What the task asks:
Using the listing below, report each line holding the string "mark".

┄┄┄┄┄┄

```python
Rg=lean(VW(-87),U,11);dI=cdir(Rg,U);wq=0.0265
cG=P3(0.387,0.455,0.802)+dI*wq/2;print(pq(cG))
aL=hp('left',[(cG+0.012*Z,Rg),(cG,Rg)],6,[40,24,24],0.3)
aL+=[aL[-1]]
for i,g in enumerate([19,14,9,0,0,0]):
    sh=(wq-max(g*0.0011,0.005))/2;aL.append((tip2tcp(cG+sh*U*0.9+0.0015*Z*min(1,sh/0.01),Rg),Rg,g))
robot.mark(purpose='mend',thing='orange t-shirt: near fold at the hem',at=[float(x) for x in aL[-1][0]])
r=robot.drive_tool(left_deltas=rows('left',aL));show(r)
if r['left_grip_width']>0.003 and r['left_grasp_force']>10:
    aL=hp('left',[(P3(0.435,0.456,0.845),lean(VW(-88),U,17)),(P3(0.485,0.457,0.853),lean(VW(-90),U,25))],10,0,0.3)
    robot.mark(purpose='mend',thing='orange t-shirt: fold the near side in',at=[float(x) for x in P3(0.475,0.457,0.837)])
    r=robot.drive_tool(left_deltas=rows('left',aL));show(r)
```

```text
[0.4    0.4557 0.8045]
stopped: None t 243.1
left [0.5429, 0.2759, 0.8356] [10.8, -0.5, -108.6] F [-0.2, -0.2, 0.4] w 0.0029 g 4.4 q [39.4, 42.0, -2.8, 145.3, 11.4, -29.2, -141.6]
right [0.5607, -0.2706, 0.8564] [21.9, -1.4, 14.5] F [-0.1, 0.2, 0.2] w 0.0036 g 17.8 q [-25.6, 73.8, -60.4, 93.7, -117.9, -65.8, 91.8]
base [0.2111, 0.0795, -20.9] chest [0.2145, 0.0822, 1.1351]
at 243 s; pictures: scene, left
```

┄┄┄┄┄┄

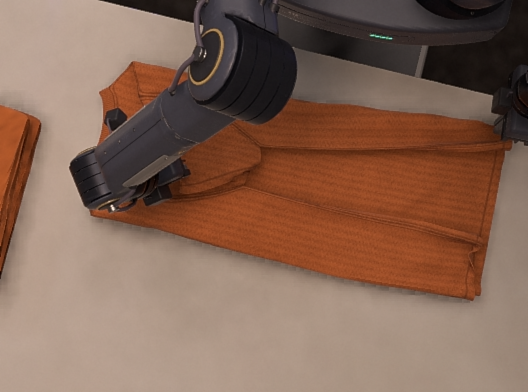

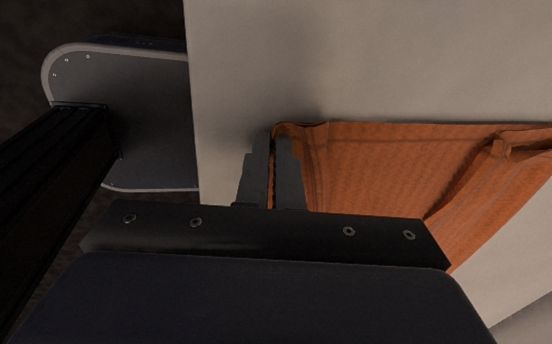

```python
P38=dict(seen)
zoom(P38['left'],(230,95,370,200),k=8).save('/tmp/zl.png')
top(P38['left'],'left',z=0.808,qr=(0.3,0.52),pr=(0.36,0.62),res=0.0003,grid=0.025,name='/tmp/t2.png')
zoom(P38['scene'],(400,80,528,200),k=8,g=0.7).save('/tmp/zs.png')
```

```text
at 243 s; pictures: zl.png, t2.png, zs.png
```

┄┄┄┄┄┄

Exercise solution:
robot.mark(purpose='mend',thing='orange t-shirt: near fold at the hem',at=[float(x) for x in aL[-1][0]])
    robot.mark(purpose='mend',thing='orange t-shirt: fold the near side in',at=[float(x) for x in P3(0.475,0.457,0.837)])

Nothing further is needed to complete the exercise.